There’s a better succession plan: Redefine retirement for both employees and organizations
Let’s talk about a $1 trillion problem that most organizations are pretending doesn’t exist.

According to Harvard Business Review, poor succession planning destroys close to $1 trillion annually among S&P 1500 companies alone. Read that again. One. Trillion. Dollars. And here’s the kicker: 79% of HR professionals admit they don’t even have a formal succession plan in place (*SHRM survey).
We’re watching the largest wealth transfer in human history unfold as Baby Boomers retire, and most companies aren’t treating it the strategic inflection point it is. The result?

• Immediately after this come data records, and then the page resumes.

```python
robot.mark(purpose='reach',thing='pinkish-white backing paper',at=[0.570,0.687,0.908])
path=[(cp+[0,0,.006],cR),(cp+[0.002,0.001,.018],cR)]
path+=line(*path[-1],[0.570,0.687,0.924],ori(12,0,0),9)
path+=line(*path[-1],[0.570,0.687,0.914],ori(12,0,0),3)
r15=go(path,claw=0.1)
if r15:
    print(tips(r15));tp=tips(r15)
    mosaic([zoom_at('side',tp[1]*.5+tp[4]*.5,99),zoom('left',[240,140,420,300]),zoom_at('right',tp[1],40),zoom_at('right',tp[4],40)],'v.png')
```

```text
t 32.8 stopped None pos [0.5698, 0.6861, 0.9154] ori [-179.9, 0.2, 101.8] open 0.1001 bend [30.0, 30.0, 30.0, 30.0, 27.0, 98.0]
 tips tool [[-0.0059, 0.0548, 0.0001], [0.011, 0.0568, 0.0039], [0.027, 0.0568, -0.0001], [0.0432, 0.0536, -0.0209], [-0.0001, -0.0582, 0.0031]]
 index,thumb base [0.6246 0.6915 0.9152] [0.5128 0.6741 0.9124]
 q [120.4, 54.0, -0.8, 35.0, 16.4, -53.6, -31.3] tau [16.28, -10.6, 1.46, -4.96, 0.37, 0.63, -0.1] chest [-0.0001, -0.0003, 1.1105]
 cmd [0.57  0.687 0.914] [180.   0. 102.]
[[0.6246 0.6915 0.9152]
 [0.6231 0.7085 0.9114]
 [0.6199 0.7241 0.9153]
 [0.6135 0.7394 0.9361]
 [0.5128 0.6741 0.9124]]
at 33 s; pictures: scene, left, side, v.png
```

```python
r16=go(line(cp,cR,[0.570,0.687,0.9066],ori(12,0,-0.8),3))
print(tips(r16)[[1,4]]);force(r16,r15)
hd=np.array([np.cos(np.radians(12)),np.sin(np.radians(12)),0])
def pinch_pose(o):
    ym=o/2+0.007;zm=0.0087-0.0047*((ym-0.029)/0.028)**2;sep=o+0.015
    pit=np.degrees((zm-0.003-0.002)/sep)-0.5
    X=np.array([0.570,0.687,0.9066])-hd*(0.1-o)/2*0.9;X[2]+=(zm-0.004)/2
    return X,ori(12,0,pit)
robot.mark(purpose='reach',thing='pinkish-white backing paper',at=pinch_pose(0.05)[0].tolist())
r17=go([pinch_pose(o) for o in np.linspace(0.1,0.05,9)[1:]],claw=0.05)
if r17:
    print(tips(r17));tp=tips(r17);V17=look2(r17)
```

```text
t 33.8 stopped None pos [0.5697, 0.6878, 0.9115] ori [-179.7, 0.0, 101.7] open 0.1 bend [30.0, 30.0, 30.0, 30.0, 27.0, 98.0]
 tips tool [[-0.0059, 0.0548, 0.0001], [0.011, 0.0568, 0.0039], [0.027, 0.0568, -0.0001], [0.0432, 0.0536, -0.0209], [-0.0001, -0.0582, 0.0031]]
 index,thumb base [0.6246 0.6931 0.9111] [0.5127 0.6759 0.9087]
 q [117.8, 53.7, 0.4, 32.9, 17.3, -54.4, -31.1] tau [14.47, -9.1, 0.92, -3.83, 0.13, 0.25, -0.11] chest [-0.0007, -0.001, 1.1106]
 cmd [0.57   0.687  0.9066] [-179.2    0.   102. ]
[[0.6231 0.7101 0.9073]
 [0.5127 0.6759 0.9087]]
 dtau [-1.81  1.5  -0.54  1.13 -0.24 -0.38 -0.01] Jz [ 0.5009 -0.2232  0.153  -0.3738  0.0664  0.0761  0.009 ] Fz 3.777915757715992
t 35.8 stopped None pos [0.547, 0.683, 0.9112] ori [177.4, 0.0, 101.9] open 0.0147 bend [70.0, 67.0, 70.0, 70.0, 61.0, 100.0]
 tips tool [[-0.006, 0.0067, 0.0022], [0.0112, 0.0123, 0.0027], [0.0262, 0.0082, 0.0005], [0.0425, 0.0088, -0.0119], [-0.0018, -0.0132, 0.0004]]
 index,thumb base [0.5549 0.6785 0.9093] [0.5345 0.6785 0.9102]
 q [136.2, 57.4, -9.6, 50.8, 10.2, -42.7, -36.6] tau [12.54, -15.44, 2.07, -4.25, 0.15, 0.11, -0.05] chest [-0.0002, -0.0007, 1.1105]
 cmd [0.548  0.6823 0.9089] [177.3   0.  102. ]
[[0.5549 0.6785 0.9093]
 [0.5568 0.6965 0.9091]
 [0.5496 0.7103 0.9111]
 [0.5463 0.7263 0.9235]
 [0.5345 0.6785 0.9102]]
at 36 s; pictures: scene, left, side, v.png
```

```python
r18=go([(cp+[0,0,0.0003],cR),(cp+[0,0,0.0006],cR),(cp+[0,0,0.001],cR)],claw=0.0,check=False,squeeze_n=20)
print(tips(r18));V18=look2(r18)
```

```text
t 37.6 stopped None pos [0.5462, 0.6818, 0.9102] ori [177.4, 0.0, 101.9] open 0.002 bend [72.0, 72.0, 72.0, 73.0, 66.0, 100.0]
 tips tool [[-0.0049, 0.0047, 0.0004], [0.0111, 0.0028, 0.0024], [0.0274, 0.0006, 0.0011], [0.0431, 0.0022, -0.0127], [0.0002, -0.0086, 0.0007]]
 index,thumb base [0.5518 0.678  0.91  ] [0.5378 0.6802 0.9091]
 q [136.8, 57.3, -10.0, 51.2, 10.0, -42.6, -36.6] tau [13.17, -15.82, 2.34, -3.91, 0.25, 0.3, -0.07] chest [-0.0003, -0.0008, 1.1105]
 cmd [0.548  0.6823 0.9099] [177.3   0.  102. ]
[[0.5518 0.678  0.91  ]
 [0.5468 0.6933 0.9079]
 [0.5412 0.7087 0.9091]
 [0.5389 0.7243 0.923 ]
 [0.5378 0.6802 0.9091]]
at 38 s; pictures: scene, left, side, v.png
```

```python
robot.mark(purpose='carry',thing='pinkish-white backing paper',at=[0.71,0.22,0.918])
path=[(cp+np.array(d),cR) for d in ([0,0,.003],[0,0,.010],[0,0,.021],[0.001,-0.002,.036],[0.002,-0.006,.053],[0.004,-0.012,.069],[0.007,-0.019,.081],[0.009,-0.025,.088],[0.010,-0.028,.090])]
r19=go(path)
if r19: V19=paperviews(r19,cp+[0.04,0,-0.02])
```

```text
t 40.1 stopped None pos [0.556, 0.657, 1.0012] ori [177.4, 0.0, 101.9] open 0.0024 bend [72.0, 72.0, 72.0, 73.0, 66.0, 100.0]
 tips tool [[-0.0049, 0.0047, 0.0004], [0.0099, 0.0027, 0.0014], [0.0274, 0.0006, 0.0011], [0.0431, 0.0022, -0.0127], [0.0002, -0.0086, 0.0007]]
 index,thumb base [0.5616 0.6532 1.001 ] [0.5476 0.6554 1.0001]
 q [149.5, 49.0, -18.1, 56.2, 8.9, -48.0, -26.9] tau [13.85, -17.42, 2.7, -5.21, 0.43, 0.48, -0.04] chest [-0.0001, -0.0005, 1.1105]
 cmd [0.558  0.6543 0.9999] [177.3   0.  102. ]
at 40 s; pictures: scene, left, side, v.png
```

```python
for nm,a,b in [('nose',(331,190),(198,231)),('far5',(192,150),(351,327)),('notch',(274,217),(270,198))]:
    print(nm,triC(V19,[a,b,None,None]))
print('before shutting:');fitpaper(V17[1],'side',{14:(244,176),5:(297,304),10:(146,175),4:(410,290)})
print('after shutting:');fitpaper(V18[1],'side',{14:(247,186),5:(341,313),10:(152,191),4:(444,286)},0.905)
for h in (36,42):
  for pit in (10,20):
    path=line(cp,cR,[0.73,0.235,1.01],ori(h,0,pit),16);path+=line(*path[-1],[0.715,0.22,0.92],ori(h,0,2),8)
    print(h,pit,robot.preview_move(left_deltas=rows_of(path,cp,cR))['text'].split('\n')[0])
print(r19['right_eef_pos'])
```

Organizations are hemorrhaging institutional knowledge, spending 50-200% of an employee’s annual salary to replace them(*Gallup), and watching decades of expertise walk out the door with a simple exit interview.
But here’s what keeps me up at night: it doesn’t have to be this way.
The Retirement Blind Spot

Companies often view retirement as a date on the calendar – something that happens TO the business rather than something that can be strategically managed FOR the business.
The stats tell the story:
- 68% of organizations believe at least half of their institutional knowledge will be lost forever in the next decade when senior executives retire (**CADDi Research)
- 53% of hiring managers cite difficulty capturing and passing on institutional knowledge from departing leaders (*Robert Half)
Think about those statistics for a moment. We’re not talking about a small information gap. We’re talking about organizations knowingly accepting that half of everything their senior leaders know, have built, and understand is at risk of walking out the door.
That’s not succession planning. That’s treating preventable knowledge loss as just part of doing business.
A Different Lens on Retirement

What if we stopped treating retirement as an ending and started treating it as a transition? What if, instead of watching our most experienced talent count down to their last day, we engaged them in building something that outlasts them?
This is where the MAP(P) Framework comes in.
I developed MAP(P) initially for individuals navigating their retirement transition – helping them design lives of continued purpose, connection, and meaning. But as I worked with more clients, I kept bumping into the same organizational challenge: companies wanted to support their retiring employees but had no structured way to do so that also protected their own interests.
The MAP(P) Framework for enterprise consulting bridges that gap. It transforms retirement from a liability into a strategic opportunity by addressing four critical pillars: Mentorship, Assessment, Preservation, and Planning.
Let me walk you through how each pillar creates value for both the retiring employee and the organization.
Mentorship: Building Legacies, Not Just Filling Positions

For the retiring employee: Senior talent doesn’t just want to pass off their Rolodex and wish everyone luck. They want their life’s work to mean something. They want to see the business they helped build continue to thrive. They want their successor to succeed.
For the organization: You’re not just replacing a body in an org chart. You’re transferring expertise, client relationships, and the kind of institutional wisdom that can’t be found in any operations manual.
Our Mentorship pillar creates structured knowledge transfer programs that give retiring employees the fulfillment that comes from meaningful contribution while giving their successors the confidence that comes from guided transition. This isn’t a two-week hand-off. It’s a deliberate, phased process where both parties preserve institutional wisdom and revenue streams.
Think about your top salesperson who’s been with you for 25 years. They don’t just know who to call – they know which client had a daughter who graduated from Yale, who prefers morning meetings, who needs detailed proposals versus high-level pitches. That relationship intelligence walks out the door in traditional retirement scenarios. In our framework, it becomes a transferable asset.
Assessment: From Liabilities to Strategic Assets
Here’s an uncomfortable truth: most organizations view their aging workforce as a problem to be managed rather than an asset to be leveraged. The Assessment pillar flips that script entirely.
For the retiring employee: Approaching retirement triggers anxiety, fear, and uncertainty. “Who will I be when I’m not the VP anymore?” “Will anyone remember my contributions?” “Am I being pushed out?” Our assessment process gives them clarity, support, and recognition. It honours their tenure while helping them see themselves as knowledge holders who are becoming strategic assets, not liabilities.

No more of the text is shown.